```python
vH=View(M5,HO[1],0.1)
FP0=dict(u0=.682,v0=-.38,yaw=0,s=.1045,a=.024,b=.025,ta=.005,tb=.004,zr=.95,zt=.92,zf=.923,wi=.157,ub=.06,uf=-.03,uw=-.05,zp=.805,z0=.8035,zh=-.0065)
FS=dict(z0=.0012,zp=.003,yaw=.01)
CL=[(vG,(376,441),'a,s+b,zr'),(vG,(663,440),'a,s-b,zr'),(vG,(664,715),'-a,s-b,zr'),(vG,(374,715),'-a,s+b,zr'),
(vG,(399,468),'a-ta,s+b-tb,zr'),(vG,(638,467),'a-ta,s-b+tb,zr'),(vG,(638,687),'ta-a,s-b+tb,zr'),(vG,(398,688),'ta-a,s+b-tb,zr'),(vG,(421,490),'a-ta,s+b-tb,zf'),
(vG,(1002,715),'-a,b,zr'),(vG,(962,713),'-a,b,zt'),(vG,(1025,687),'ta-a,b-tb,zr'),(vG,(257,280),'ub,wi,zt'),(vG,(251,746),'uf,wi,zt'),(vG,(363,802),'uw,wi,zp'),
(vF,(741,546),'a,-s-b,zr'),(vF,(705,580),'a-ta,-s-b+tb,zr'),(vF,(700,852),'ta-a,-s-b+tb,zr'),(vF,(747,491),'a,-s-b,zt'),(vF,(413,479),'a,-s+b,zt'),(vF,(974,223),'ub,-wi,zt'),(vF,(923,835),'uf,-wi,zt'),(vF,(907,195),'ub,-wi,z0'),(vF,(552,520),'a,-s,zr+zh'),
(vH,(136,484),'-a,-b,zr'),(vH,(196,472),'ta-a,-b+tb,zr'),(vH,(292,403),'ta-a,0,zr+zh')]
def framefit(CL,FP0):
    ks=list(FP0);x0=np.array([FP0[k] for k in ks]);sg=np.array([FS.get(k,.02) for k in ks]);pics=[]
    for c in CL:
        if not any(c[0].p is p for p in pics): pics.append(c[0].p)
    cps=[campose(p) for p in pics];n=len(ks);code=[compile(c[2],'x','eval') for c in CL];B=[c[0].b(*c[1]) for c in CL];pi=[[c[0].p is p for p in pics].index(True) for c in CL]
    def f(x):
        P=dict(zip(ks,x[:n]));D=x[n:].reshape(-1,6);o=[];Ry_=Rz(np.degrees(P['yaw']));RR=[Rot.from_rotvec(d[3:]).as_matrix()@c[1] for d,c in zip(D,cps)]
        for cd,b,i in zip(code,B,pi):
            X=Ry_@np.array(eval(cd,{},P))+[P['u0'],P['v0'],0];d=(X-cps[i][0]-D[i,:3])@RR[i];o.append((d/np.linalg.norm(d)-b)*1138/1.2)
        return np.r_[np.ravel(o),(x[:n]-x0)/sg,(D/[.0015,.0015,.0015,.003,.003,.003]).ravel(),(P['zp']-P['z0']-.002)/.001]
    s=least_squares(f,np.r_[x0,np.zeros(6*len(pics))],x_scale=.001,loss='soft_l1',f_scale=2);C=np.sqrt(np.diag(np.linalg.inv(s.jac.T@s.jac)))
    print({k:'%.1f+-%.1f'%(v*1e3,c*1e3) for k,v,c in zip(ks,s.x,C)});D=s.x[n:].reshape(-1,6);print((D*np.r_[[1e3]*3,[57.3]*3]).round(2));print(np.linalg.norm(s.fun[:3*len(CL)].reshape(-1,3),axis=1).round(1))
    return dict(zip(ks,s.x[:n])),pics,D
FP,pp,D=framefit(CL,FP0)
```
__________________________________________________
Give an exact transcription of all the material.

```python
vH=View(M5,HO[1],0.1)
FP0=dict(u0=.682,v0=-.38,yaw=0,s=.1045,a=.024,b=.025,ta=.005,tb=.004,zr=.95,zt=.92,zf=.923,wi=.157,ub=.06,uf=-.03,uw=-.05,zp=.805,z0=.8035,zh=-.0065)
FS=dict(z0=.0012,zp=.003,yaw=.01)
CL=[(vG,(376,441),'a,s+b,zr'),(vG,(663,440),'a,s-b,zr'),(vG,(664,715),'-a,s-b,zr'),(vG,(374,715),'-a,s+b,zr'),
(vG,(399,468),'a-ta,s+b-tb,zr'),(vG,(638,467),'a-ta,s-b+tb,zr'),(vG,(638,687),'ta-a,s-b+tb,zr'),(vG,(398,688),'ta-a,s+b-tb,zr'),(vG,(421,490),'a-ta,s+b-tb,zf'),
(vG,(1002,715),'-a,b,zr'),(vG,(962,713),'-a,b,zt'),(vG,(1025,687),'ta-a,b-tb,zr'),(vG,(257,280),'ub,wi,zt'),(vG,(251,746),'uf,wi,zt'),(vG,(363,802),'uw,wi,zp'),
(vF,(741,546),'a,-s-b,zr'),(vF,(705,580),'a-ta,-s-b+tb,zr'),(vF,(700,852),'ta-a,-s-b+tb,zr'),(vF,(747,491),'a,-s-b,zt'),(vF,(413,479),'a,-s+b,zt'),(vF,(974,223),'ub,-wi,zt'),(vF,(923,835),'uf,-wi,zt'),(vF,(907,195),'ub,-wi,z0'),(vF,(552,520),'a,-s,zr+zh'),
(vH,(136,484),'-a,-b,zr'),(vH,(196,472),'ta-a,-b+tb,zr'),(vH,(292,403),'ta-a,0,zr+zh')]
def framefit(CL,FP0):
    ks=list(FP0);x0=np.array([FP0[k] for k in ks]);sg=np.array([FS.get(k,.02) for k in ks]);pics=[]
    for c in CL:
        if not any(c[0].p is p for p in pics): pics.append(c[0].p)
    cps=[campose(p) for p in pics];n=len(ks);code=[compile(c[2],'x','eval') for c in CL];B=[c[0].b(*c[1]) for c in CL];pi=[[c[0].p is p for p in pics].index(True) for c in CL]
    def f(x):
        P=dict(zip(ks,x[:n]));D=x[n:].reshape(-1,6);o=[];Ry_=Rz(np.degrees(P['yaw']));RR=[Rot.from_rotvec(d[3:]).as_matrix()@c[1] for d,c in zip(D,cps)]
        for cd,b,i in zip(code,B,pi):
            X=Ry_@np.array(eval(cd,{},P))+[P['u0'],P['v0'],0];d=(X-cps[i][0]-D[i,:3])@RR[i];o.append((d/np.linalg.norm(d)-b)*1138/1.2)
        return np.r_[np.ravel(o),(x[:n]-x0)/sg,(D/[.0015,.0015,.0015,.003,.003,.003]).ravel(),(P['zp']-P['z0']-.002)/.001]
    s=least_squares(f,np.r_[x0,np.zeros(6*len(pics))],x_scale=.001,loss='soft_l1',f_scale=2);C=np.sqrt(np.diag(np.linalg.inv(s.jac.T@s.jac)))
    print({k:'%.1f+-%.1f'%(v*1e3,c*1e3) for k,v,c in zip(ks,s.x,C)});D=s.x[n:].reshape(-1,6);print((D*np.r_[[1e3]*3,[57.3]*3]).round(2));print(np.linalg.norm(s.fun[:3*len(CL)].reshape(-1,3),axis=1).round(1))
    return dict(zip(ks,s.x[:n])),pics,D
FP,pp,D=framefit(CL,FP0)
```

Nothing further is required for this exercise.